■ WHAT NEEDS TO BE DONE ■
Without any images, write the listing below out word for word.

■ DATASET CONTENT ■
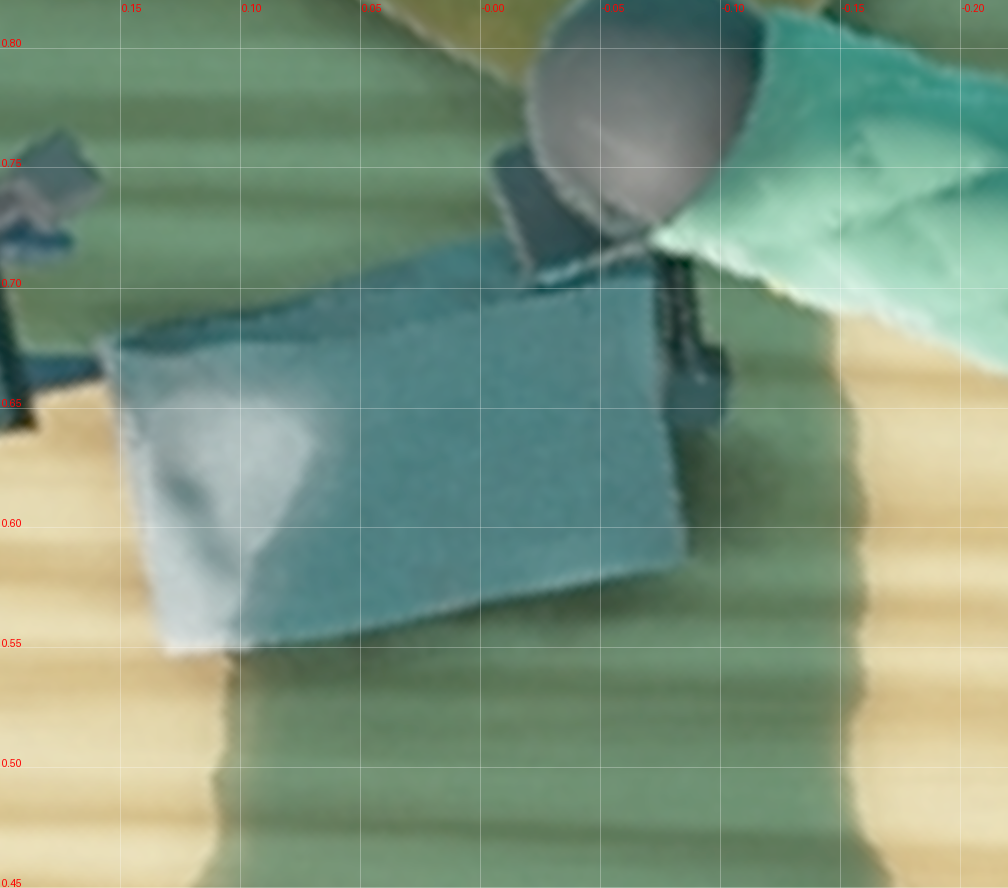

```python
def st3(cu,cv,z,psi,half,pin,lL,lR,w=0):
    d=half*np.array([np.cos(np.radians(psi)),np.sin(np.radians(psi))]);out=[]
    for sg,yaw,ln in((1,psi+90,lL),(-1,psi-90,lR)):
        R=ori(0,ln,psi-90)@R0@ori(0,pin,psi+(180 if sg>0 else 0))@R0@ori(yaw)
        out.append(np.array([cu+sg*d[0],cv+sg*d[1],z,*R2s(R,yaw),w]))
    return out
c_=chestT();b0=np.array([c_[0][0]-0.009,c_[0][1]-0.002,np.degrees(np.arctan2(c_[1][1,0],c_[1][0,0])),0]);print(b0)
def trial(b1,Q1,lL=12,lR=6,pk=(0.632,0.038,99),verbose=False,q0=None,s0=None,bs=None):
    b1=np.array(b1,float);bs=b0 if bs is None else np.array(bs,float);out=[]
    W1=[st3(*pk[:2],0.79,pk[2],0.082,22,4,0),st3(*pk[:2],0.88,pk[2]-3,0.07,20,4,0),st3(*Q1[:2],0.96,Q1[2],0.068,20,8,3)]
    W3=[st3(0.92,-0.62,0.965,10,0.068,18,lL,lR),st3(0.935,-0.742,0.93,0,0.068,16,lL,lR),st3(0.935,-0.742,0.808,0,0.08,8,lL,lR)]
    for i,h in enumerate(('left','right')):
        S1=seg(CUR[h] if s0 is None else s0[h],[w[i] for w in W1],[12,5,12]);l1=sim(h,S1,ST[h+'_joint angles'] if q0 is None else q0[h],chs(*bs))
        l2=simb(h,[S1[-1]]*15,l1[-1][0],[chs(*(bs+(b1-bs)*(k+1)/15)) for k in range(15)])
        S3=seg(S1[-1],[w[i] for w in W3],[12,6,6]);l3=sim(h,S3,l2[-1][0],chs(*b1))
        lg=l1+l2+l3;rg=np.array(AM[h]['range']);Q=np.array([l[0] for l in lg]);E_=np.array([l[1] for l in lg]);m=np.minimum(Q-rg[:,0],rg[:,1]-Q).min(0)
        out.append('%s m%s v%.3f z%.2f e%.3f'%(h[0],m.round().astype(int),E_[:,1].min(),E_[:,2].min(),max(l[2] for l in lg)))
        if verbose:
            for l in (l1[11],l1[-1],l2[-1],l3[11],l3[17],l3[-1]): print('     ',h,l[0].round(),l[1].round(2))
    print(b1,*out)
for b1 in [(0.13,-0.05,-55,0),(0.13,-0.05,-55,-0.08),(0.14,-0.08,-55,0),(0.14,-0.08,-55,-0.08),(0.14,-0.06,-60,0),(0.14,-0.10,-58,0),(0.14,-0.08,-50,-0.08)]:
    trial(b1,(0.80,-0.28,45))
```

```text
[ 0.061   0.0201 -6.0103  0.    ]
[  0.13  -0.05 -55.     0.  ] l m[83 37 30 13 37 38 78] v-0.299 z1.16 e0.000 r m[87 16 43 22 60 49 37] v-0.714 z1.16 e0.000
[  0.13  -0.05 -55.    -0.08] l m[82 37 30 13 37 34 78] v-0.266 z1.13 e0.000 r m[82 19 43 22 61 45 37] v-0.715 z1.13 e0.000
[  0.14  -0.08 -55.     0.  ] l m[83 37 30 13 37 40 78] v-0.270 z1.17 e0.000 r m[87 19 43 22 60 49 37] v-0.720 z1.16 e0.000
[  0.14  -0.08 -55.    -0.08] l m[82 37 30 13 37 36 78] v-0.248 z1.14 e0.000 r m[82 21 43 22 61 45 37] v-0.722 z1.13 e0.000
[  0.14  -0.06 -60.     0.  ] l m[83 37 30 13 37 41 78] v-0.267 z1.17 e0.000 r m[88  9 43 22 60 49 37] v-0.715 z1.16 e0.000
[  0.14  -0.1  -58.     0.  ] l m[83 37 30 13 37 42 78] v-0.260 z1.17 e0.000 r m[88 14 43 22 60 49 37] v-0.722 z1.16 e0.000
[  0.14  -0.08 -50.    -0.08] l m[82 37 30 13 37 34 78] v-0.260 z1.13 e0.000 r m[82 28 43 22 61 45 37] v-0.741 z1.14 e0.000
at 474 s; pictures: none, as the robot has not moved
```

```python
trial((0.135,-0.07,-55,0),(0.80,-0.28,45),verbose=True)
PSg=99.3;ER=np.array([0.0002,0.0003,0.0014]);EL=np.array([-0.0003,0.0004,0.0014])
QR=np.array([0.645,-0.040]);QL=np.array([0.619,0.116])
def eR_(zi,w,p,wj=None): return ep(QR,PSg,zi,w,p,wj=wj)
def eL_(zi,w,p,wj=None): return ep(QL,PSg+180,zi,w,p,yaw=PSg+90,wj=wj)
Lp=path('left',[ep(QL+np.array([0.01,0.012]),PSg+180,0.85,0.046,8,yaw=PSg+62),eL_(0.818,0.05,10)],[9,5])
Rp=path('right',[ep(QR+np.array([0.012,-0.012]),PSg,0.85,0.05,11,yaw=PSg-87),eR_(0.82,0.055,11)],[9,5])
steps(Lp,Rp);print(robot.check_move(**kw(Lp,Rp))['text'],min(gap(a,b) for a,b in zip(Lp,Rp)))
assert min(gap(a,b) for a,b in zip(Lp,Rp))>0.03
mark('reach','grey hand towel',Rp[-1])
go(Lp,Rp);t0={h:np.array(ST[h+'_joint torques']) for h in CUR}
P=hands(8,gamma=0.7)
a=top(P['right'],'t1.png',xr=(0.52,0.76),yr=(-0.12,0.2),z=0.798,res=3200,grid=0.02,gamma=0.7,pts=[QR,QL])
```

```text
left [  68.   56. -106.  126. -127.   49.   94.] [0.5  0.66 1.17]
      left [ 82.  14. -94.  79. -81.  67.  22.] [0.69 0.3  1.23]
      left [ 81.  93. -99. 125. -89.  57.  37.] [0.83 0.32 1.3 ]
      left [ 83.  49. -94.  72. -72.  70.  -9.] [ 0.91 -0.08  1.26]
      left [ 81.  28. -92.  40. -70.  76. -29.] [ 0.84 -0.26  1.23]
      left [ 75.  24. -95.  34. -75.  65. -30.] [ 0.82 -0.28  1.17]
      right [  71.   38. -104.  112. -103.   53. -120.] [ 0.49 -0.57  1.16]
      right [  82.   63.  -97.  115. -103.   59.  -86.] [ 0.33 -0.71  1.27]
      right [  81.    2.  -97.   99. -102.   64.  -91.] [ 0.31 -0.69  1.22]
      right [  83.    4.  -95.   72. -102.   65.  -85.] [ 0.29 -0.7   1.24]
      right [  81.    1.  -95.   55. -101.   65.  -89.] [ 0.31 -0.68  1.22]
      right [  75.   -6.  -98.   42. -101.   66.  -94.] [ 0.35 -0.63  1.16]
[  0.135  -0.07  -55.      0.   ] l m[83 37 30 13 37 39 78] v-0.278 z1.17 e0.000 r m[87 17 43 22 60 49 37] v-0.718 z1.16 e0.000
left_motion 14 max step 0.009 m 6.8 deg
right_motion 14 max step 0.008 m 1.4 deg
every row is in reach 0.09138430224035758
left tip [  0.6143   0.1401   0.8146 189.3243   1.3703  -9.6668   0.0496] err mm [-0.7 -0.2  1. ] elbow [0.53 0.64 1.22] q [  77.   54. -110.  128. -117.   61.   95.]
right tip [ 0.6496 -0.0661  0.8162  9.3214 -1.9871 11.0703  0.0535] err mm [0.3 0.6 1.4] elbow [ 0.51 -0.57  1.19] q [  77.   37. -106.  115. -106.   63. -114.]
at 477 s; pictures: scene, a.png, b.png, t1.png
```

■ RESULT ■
```python
def st3(cu,cv,z,psi,half,pin,lL,lR,w=0):
    d=half*np.array([np.cos(np.radians(psi)),np.sin(np.radians(psi))]);out=[]
    for sg,yaw,ln in((1,psi+90,lL),(-1,psi-90,lR)):
        R=ori(0,ln,psi-90)@R0@ori(0,pin,psi+(180 if sg>0 else 0))@R0@ori(yaw)
        out.append(np.array([cu+sg*d[0],cv+sg*d[1],z,*R2s(R,yaw),w]))
    return out
c_=chestT();b0=np.array([c_[0][0]-0.009,c_[0][1]-0.002,np.degrees(np.arctan2(c_[1][1,0],c_[1][0,0])),0]);print(b0)
def trial(b1,Q1,lL=12,lR=6,pk=(0.632,0.038,99),verbose=False,q0=None,s0=None,bs=None):
    b1=np.array(b1,float);bs=b0 if bs is None else np.array(bs,float);out=[]
    W1=[st3(*pk[:2],0.79,pk[2],0.082,22,4,0),st3(*pk[:2],0.88,pk[2]-3,0.07,20,4,0),st3(*Q1[:2],0.96,Q1[2],0.068,20,8,3)]
    W3=[st3(0.92,-0.62,0.965,10,0.068,18,lL,lR),st3(0.935,-0.742,0.93,0,0.068,16,lL,lR),st3(0.935,-0.742,0.808,0,0.08,8,lL,lR)]
    for i,h in enumerate(('left','right')):
        S1=seg(CUR[h] if s0 is None else s0[h],[w[i] for w in W1],[12,5,12]);l1=sim(h,S1,ST[h+'_joint angles'] if q0 is None else q0[h],chs(*bs))
        l2=simb(h,[S1[-1]]*15,l1[-1][0],[chs(*(bs+(b1-bs)*(k+1)/15)) for k in range(15)])
        S3=seg(S1[-1],[w[i] for w in W3],[12,6,6]);l3=sim(h,S3,l2[-1][0],chs(*b1))
        lg=l1+l2+l3;rg=np.array(AM[h]['range']);Q=np.array([l[0] for l in lg]);E_=np.array([l[1] for l in lg]);m=np.minimum(Q-rg[:,0],rg[:,1]-Q).min(0)
        out.append('%s m%s v%.3f z%.2f e%.3f'%(h[0],m.round().astype(int),E_[:,1].min(),E_[:,2].min(),max(l[2] for l in lg)))
        if verbose:
            for l in (l1[11],l1[-1],l2[-1],l3[11],l3[17],l3[-1]): print('     ',h,l[0].round(),l[1].round(2))
    print(b1,*out)
for b1 in [(0.13,-0.05,-55,0),(0.13,-0.05,-55,-0.08),(0.14,-0.08,-55,0),(0.14,-0.08,-55,-0.08),(0.14,-0.06,-60,0),(0.14,-0.10,-58,0),(0.14,-0.08,-50,-0.08)]:
    trial(b1,(0.80,-0.28,45))
```

```text
[ 0.061   0.0201 -6.0103  0.    ]
[  0.13  -0.05 -55.     0.  ] l m[83 37 30 13 37 38 78] v-0.299 z1.16 e0.000 r m[87 16 43 22 60 49 37] v-0.714 z1.16 e0.000
[  0.13  -0.05 -55.    -0.08] l m[82 37 30 13 37 34 78] v-0.266 z1.13 e0.000 r m[82 19 43 22 61 45 37] v-0.715 z1.13 e0.000
[  0.14  -0.08 -55.     0.  ] l m[83 37 30 13 37 40 78] v-0.270 z1.17 e0.000 r m[87 19 43 22 60 49 37] v-0.720 z1.16 e0.000
[  0.14  -0.08 -55.    -0.08] l m[82 37 30 13 37 36 78] v-0.248 z1.14 e0.000 r m[82 21 43 22 61 45 37] v-0.722 z1.13 e0.000
[  0.14  -0.06 -60.     0.  ] l m[83 37 30 13 37 41 78] v-0.267 z1.17 e0.000 r m[88  9 43 22 60 49 37] v-0.715 z1.16 e0.000
[  0.14  -0.1  -58.     0.  ] l m[83 37 30 13 37 42 78] v-0.260 z1.17 e0.000 r m[88 14 43 22 60 49 37] v-0.722 z1.16 e0.000
[  0.14  -0.08 -50.    -0.08] l m[82 37 30 13 37 34 78] v-0.260 z1.13 e0.000 r m[82 28 43 22 61 45 37] v-0.741 z1.14 e0.000
at 474 s; pictures: none, as the robot has not moved
```

```python
trial((0.135,-0.07,-55,0),(0.80,-0.28,45),verbose=True)
PSg=99.3;ER=np.array([0.0002,0.0003,0.0014]);EL=np.array([-0.0003,0.0004,0.0014])
QR=np.array([0.645,-0.040]);QL=np.array([0.619,0.116])
def eR_(zi,w,p,wj=None): return ep(QR,PSg,zi,w,p,wj=wj)
def eL_(zi,w,p,wj=None): return ep(QL,PSg+180,zi,w,p,yaw=PSg+90,wj=wj)
Lp=path('left',[ep(QL+np.array([0.01,0.012]),PSg+180,0.85,0.046,8,yaw=PSg+62),eL_(0.818,0.05,10)],[9,5])
Rp=path('right',[ep(QR+np.array([0.012,-0.012]),PSg,0.85,0.05,11,yaw=PSg-87),eR_(0.82,0.055,11)],[9,5])
steps(Lp,Rp);print(robot.check_move(**kw(Lp,Rp))['text'],min(gap(a,b) for a,b in zip(Lp,Rp)))
assert min(gap(a,b) for a,b in zip(Lp,Rp))>0.03
mark('reach','grey hand towel',Rp[-1])
go(Lp,Rp);t0={h:np.array(ST[h+'_joint torques']) for h in CUR}
P=hands(8,gamma=0.7)
a=top(P['right'],'t1.png',xr=(0.52,0.76),yr=(-0.12,0.2),z=0.798,res=3200,grid=0.02,gamma=0.7,pts=[QR,QL])
```

```text
left [  68.   56. -106.  126. -127.   49.   94.] [0.5  0.66 1.17]
      left [ 82.  14. -94.  79. -81.  67.  22.] [0.69 0.3  1.23]
      left [ 81.  93. -99. 125. -89.  57.  37.] [0.83 0.32 1.3 ]
      left [ 83.  49. -94.  72. -72.  70.  -9.] [ 0.91 -0.08  1.26]
      left [ 81.  28. -92.  40. -70.  76. -29.] [ 0.84 -0.26  1.23]
      left [ 75.  24. -95.  34. -75.  65. -30.] [ 0.82 -0.28  1.17]
      right [  71.   38. -104.  112. -103.   53. -120.] [ 0.49 -0.57  1.16]
      right [  82.   63.  -97.  115. -103.   59.  -86.] [ 0.33 -0.71  1.27]
      right [  81.    2.  -97.   99. -102.   64.  -91.] [ 0.31 -0.69  1.22]
      right [  83.    4.  -95.   72. -102.   65.  -85.] [ 0.29 -0.7   1.24]
      right [  81.    1.  -95.   55. -101.   65.  -89.] [ 0.31 -0.68  1.22]
      right [  75.   -6.  -98.   42. -101.   66.  -94.] [ 0.35 -0.63  1.16]
[  0.135  -0.07  -55.      0.   ] l m[83 37 30 13 37 39 78] v-0.278 z1.17 e0.000 r m[87 17 43 22 60 49 37] v-0.718 z1.16 e0.000
left_motion 14 max step 0.009 m 6.8 deg
right_motion 14 max step 0.008 m 1.4 deg
every row is in reach 0.09138430224035758
left tip [  0.6143   0.1401   0.8146 189.3243   1.3703  -9.6668   0.0496] err mm [-0.7 -0.2  1. ] elbow [0.53 0.64 1.22] q [  77.   54. -110.  128. -117.   61.   95.]
right tip [ 0.6496 -0.0661  0.8162  9.3214 -1.9871 11.0703  0.0535] err mm [0.3 0.6 1.4] elbow [ 0.51 -0.57  1.19] q [  77.   37. -106.  115. -106.   63. -114.]
at 477 s; pictures: scene, a.png, b.png, t1.png
```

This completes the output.